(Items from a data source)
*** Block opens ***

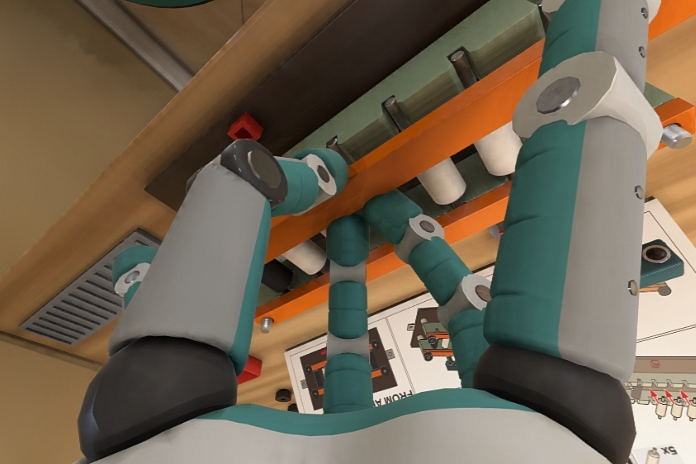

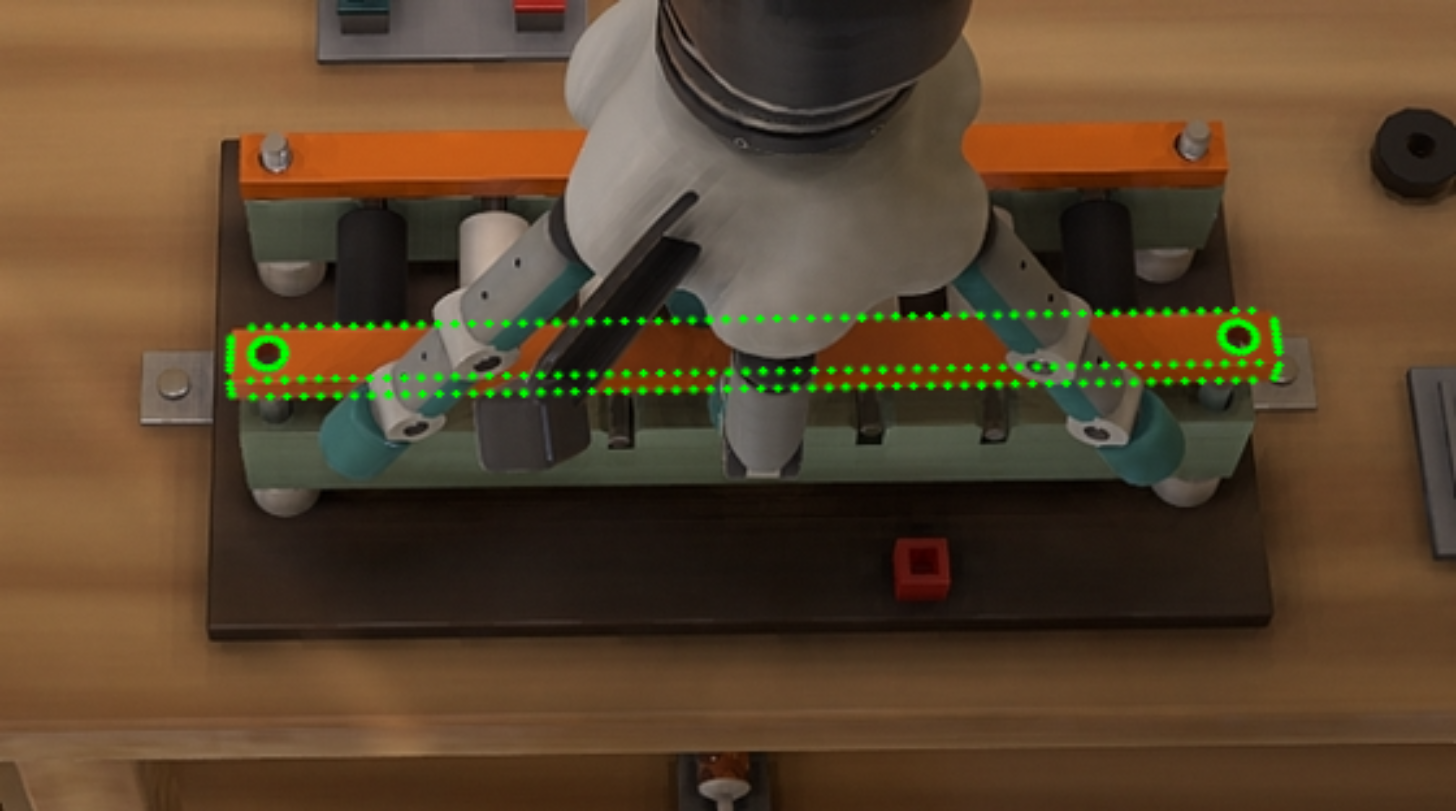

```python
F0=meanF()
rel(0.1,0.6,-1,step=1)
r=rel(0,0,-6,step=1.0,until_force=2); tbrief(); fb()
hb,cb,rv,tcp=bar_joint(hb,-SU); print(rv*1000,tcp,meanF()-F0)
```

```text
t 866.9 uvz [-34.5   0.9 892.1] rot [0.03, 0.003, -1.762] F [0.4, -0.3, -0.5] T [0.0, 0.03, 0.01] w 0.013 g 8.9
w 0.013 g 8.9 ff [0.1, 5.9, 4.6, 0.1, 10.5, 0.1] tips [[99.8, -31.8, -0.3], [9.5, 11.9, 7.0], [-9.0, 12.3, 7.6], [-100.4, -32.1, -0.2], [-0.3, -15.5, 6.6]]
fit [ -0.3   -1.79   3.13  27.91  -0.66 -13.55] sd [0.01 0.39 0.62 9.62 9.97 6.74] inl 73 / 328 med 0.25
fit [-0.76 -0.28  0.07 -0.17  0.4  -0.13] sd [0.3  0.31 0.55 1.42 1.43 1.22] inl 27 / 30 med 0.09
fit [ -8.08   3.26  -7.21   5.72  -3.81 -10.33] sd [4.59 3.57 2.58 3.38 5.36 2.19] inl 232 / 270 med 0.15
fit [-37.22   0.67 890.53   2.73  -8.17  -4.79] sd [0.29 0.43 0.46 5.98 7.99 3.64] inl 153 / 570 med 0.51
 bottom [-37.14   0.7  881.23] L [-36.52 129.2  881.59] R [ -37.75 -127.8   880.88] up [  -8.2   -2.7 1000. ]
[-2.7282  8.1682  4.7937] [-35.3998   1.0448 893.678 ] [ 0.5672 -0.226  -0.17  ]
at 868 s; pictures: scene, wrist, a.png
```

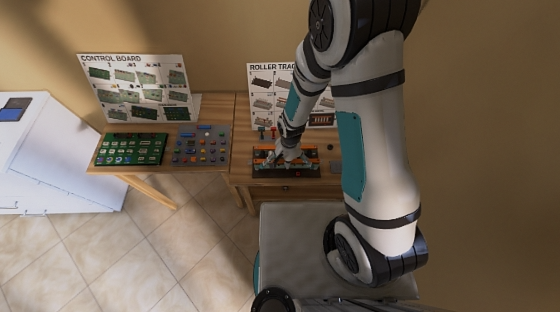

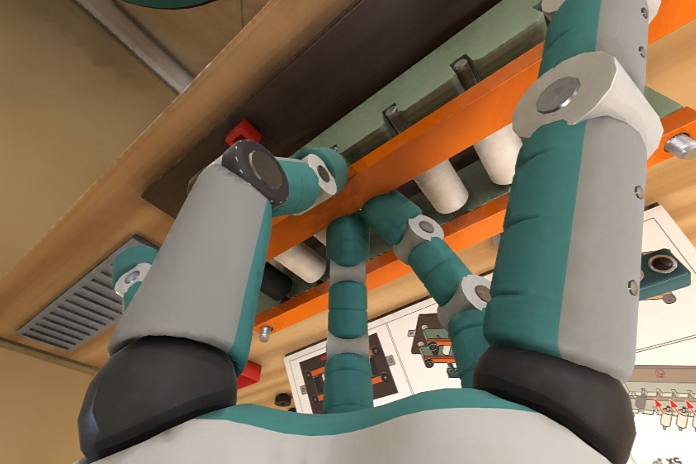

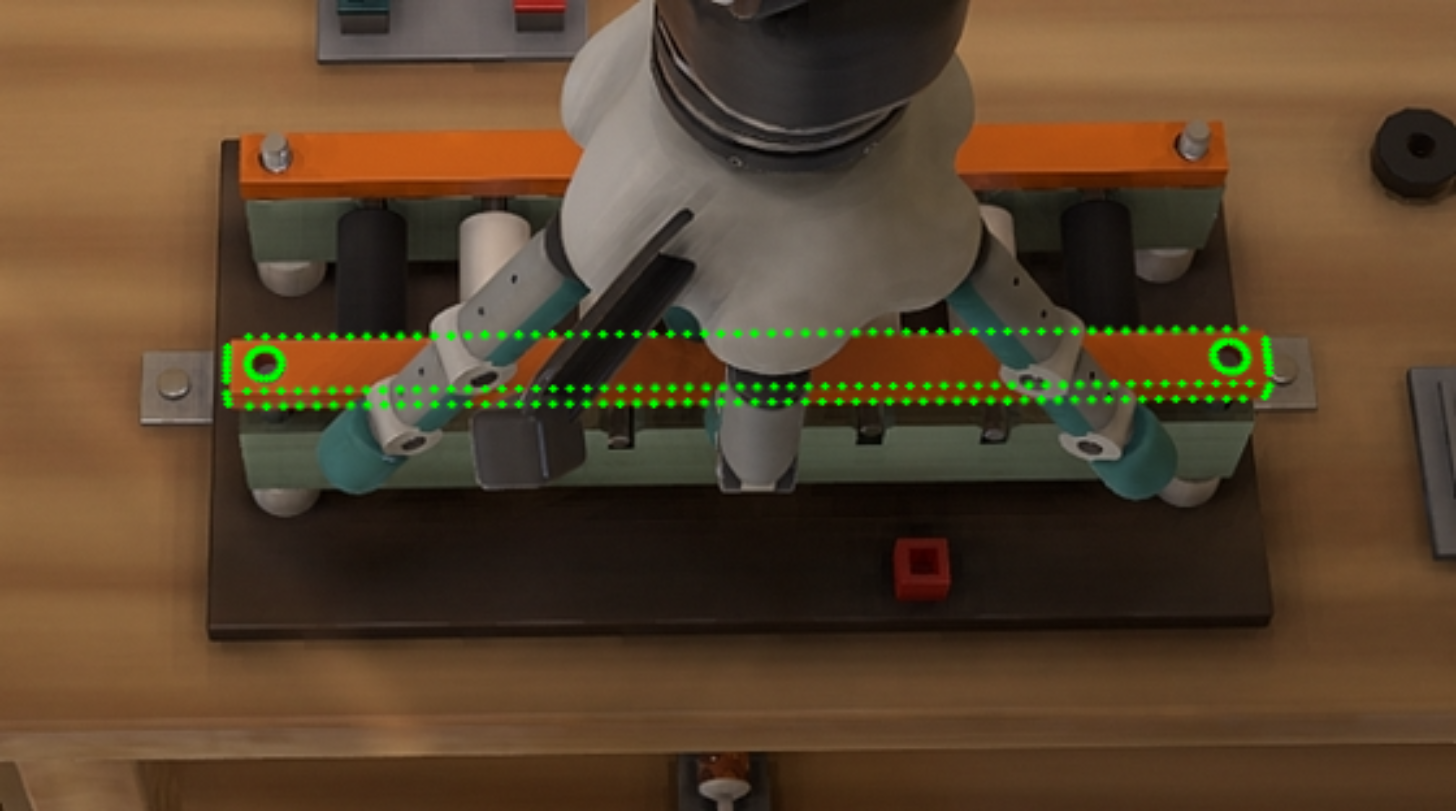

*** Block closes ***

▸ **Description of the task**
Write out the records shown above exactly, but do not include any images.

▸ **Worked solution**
```python
F0=meanF()
rel(0.1,0.6,-1,step=1)
r=rel(0,0,-6,step=1.0,until_force=2); tbrief(); fb()
hb,cb,rv,tcp=bar_joint(hb,-SU); print(rv*1000,tcp,meanF()-F0)
```

```text
t 866.9 uvz [-34.5   0.9 892.1] rot [0.03, 0.003, -1.762] F [0.4, -0.3, -0.5] T [0.0, 0.03, 0.01] w 0.013 g 8.9
w 0.013 g 8.9 ff [0.1, 5.9, 4.6, 0.1, 10.5, 0.1] tips [[99.8, -31.8, -0.3], [9.5, 11.9, 7.0], [-9.0, 12.3, 7.6], [-100.4, -32.1, -0.2], [-0.3, -15.5, 6.6]]
fit [ -0.3   -1.79   3.13  27.91  -0.66 -13.55] sd [0.01 0.39 0.62 9.62 9.97 6.74] inl 73 / 328 med 0.25
fit [-0.76 -0.28  0.07 -0.17  0.4  -0.13] sd [0.3  0.31 0.55 1.42 1.43 1.22] inl 27 / 30 med 0.09
fit [ -8.08   3.26  -7.21   5.72  -3.81 -10.33] sd [4.59 3.57 2.58 3.38 5.36 2.19] inl 232 / 270 med 0.15
fit [-37.22   0.67 890.53   2.73  -8.17  -4.79] sd [0.29 0.43 0.46 5.98 7.99 3.64] inl 153 / 570 med 0.51
 bottom [-37.14   0.7  881.23] L [-36.52 129.2  881.59] R [ -37.75 -127.8   880.88] up [  -8.2   -2.7 1000. ]
[-2.7282  8.1682  4.7937] [-35.3998   1.0448 893.678 ] [ 0.5672 -0.226  -0.17  ]
at 868 s; pictures: scene, wrist, a.png
```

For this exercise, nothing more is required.